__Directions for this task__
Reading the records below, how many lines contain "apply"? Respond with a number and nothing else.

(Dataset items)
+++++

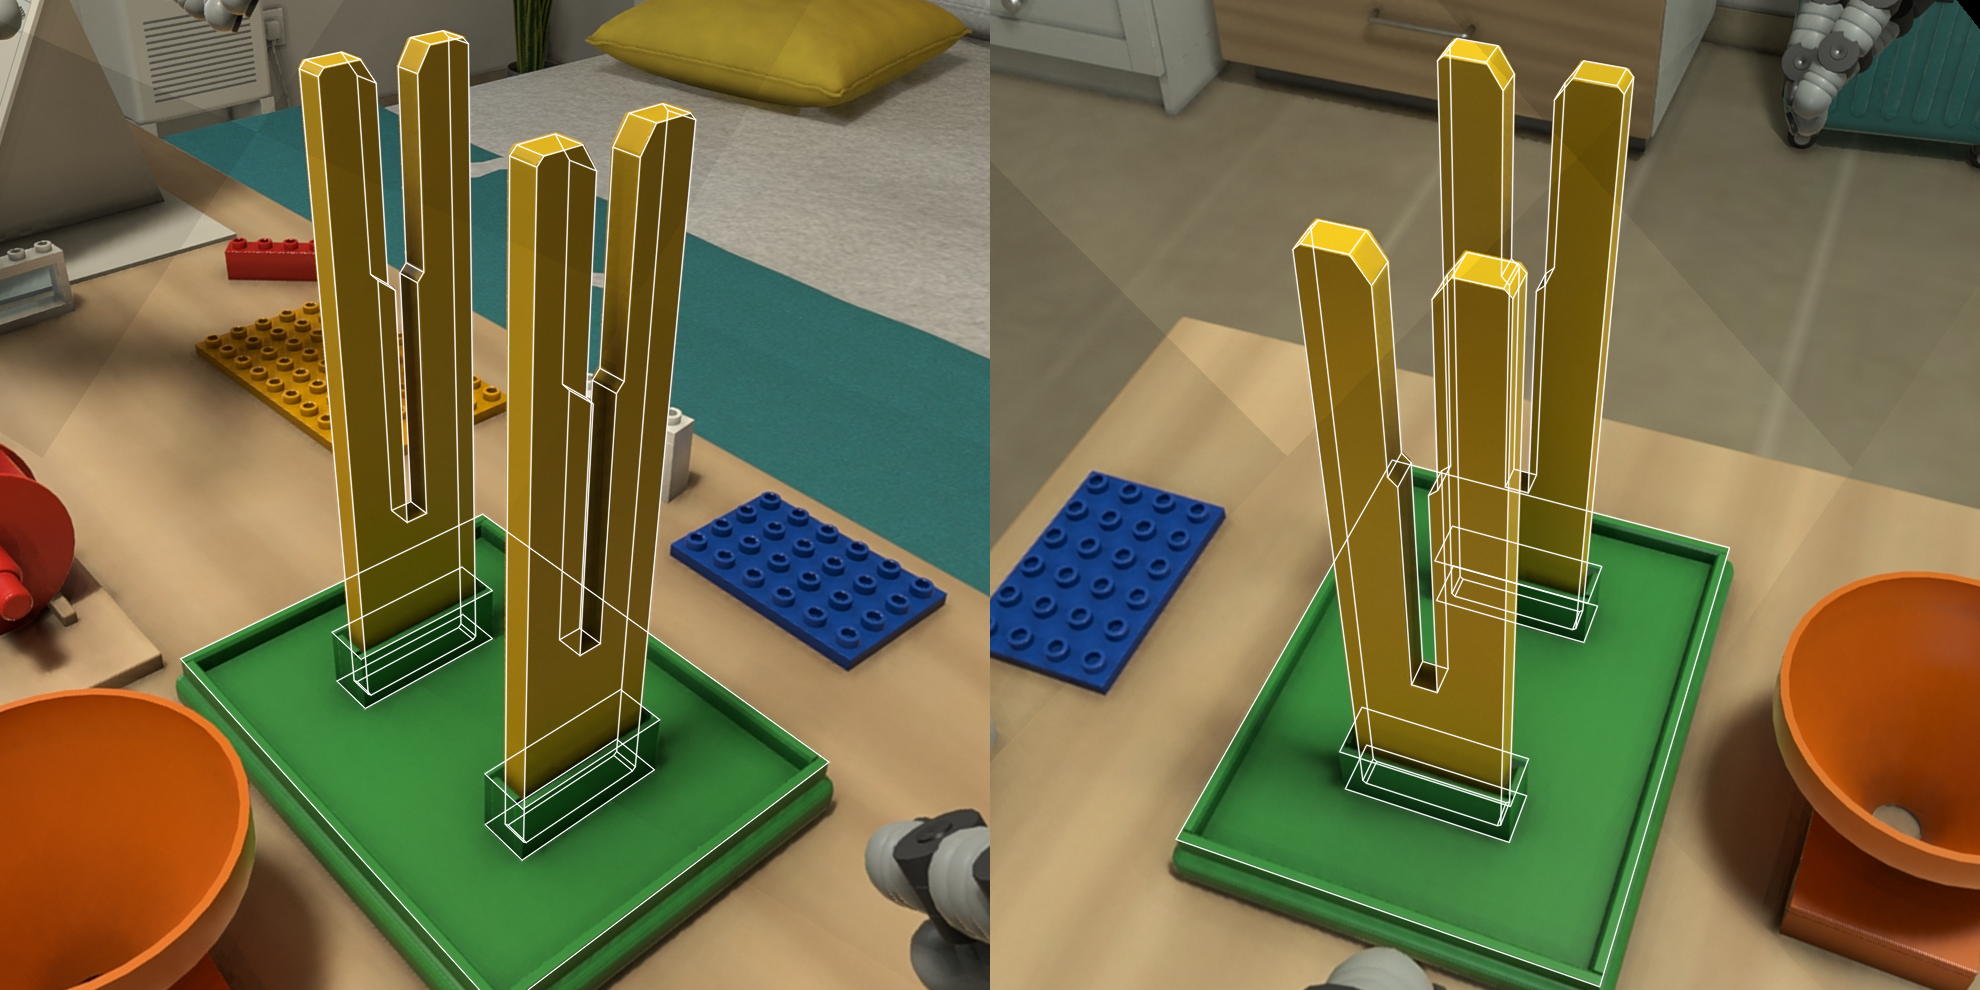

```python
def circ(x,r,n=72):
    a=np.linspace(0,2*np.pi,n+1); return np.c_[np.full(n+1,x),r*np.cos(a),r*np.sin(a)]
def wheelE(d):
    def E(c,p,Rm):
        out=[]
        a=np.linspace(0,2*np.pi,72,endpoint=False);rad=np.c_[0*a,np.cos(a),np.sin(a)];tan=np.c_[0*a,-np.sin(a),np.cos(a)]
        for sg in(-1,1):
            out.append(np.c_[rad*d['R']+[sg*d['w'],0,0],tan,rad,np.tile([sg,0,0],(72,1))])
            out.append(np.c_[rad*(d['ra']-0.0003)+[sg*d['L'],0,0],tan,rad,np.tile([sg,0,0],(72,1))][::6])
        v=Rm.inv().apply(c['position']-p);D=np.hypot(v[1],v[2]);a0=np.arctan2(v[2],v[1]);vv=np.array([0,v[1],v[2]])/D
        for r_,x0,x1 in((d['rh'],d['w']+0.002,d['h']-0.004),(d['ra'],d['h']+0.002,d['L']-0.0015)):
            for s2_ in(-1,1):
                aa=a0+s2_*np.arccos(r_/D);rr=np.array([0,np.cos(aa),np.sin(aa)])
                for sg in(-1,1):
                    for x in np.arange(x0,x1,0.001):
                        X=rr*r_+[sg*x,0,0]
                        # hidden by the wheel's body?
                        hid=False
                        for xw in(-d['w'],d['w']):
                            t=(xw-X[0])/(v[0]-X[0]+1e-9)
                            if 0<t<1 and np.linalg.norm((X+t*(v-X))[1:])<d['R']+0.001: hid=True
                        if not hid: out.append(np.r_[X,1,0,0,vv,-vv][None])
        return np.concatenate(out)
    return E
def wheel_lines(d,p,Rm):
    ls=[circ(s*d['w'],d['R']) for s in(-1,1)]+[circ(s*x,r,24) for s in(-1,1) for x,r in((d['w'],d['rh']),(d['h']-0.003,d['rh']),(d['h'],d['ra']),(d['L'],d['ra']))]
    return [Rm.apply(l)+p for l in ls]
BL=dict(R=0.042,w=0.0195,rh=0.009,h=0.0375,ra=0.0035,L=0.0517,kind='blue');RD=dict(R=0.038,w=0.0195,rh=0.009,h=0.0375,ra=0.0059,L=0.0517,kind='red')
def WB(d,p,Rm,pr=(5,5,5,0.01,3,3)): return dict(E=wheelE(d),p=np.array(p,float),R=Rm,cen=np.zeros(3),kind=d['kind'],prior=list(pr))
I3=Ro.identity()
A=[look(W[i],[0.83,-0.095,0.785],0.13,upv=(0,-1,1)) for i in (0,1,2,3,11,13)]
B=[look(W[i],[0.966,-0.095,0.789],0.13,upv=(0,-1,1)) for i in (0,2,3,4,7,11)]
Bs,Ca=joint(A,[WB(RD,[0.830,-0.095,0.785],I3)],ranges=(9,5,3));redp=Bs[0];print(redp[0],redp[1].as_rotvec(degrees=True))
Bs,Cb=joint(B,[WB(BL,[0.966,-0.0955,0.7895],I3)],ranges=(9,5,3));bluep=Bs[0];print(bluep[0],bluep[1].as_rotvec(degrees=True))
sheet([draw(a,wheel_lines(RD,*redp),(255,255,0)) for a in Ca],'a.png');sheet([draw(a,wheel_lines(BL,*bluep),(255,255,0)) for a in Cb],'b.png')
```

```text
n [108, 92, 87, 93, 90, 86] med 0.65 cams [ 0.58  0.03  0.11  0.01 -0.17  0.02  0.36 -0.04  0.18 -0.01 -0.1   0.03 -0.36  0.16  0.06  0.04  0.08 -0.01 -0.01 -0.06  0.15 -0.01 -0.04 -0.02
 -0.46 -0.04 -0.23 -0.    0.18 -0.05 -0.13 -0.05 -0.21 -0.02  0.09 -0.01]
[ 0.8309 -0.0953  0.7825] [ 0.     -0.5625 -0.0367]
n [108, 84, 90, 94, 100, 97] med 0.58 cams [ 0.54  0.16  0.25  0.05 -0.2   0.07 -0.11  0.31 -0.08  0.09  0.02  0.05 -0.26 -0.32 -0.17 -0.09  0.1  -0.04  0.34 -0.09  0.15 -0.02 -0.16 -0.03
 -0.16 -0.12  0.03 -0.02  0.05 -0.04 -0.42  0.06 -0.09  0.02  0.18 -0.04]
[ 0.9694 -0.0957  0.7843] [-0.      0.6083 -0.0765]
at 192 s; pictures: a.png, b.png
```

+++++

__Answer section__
2